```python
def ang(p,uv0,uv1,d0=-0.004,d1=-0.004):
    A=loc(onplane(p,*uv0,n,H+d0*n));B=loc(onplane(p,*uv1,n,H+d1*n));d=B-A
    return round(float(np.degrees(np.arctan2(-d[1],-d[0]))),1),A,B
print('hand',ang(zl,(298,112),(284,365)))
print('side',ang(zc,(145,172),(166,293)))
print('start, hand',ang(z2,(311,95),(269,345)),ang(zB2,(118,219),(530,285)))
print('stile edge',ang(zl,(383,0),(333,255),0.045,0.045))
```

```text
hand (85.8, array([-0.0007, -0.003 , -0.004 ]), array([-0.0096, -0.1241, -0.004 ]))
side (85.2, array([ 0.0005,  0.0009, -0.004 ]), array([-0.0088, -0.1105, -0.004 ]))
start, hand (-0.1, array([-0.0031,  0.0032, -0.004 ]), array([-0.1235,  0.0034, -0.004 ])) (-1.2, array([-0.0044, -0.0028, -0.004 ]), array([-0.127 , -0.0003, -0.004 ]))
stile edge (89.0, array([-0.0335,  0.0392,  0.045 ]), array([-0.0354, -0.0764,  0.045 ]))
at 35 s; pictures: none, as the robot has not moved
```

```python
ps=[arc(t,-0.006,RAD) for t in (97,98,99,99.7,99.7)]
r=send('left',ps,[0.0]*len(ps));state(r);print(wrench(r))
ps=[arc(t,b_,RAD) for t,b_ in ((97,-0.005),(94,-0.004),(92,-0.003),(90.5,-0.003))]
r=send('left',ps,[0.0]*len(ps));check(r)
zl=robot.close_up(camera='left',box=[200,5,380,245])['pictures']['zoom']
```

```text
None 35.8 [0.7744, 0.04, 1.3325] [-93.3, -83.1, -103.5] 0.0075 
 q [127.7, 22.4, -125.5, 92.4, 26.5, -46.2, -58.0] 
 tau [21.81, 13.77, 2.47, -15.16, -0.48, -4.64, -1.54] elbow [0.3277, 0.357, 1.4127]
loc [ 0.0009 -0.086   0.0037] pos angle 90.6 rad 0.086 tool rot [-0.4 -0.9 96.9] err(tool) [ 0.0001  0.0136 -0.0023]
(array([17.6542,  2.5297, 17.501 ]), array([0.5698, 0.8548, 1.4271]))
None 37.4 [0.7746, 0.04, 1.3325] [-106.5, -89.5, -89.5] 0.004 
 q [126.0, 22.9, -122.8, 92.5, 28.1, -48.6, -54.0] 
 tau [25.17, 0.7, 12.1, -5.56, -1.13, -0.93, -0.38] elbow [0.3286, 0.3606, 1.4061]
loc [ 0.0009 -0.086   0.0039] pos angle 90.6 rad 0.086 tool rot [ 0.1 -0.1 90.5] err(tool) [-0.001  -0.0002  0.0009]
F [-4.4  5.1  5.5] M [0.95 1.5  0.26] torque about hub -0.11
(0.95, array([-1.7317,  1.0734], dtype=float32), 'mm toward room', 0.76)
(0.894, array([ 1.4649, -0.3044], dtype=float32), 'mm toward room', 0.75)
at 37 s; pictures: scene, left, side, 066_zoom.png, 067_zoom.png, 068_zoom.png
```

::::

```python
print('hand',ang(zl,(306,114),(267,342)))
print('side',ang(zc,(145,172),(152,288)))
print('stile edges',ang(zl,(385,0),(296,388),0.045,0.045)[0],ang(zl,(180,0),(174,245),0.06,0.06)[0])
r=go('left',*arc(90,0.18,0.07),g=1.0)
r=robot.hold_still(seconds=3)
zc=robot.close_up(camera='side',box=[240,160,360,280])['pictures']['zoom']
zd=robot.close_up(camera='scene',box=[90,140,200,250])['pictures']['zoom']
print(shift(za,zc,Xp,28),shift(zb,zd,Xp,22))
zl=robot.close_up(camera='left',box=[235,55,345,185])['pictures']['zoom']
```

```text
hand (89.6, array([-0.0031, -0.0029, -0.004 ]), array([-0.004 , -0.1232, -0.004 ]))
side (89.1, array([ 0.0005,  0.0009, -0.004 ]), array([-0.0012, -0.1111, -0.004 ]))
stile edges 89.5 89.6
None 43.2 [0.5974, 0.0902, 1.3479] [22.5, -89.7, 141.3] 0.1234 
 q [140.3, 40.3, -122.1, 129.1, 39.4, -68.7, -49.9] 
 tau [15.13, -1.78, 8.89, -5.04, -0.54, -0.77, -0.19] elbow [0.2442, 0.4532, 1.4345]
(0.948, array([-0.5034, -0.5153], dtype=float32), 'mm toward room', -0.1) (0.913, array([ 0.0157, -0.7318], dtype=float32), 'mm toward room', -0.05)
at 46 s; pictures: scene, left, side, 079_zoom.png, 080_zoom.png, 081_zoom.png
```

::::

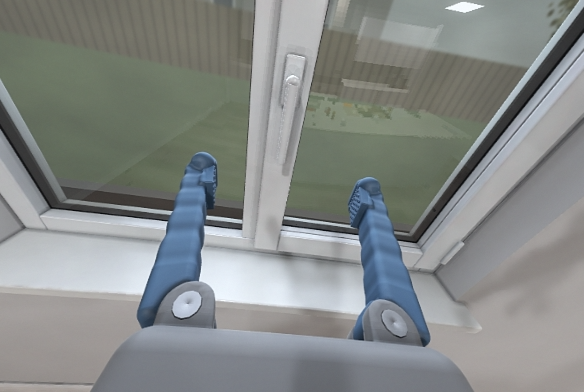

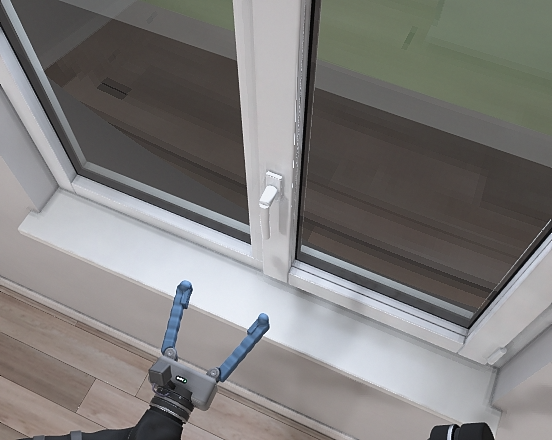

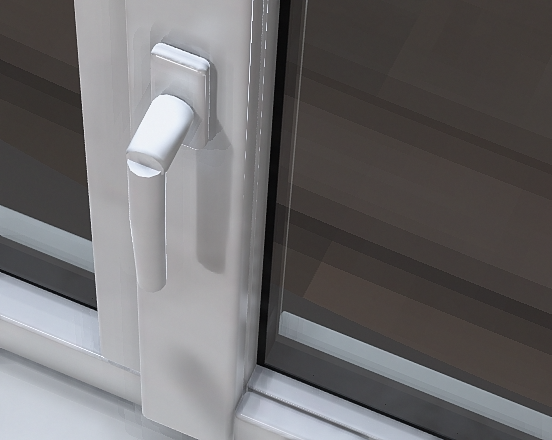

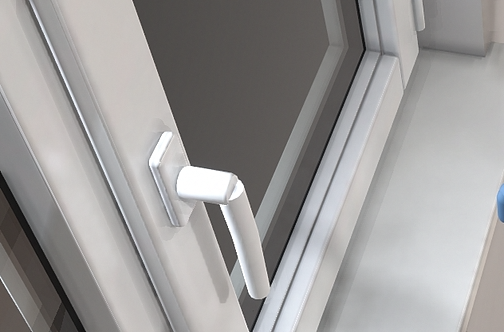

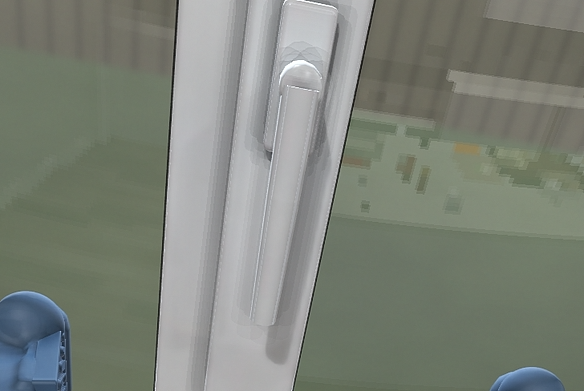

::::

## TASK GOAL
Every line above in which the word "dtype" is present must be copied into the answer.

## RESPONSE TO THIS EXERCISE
(0.95, array([-1.7317,  1.0734], dtype=float32), 'mm toward room', 0.76)
(0.894, array([ 1.4649, -0.3044], dtype=float32), 'mm toward room', 0.75)
(0.948, array([-0.5034, -0.5153], dtype=float32), 'mm toward room', -0.1) (0.913, array([ 0.0157, -0.7318], dtype=float32), 'mm toward room', -0.05)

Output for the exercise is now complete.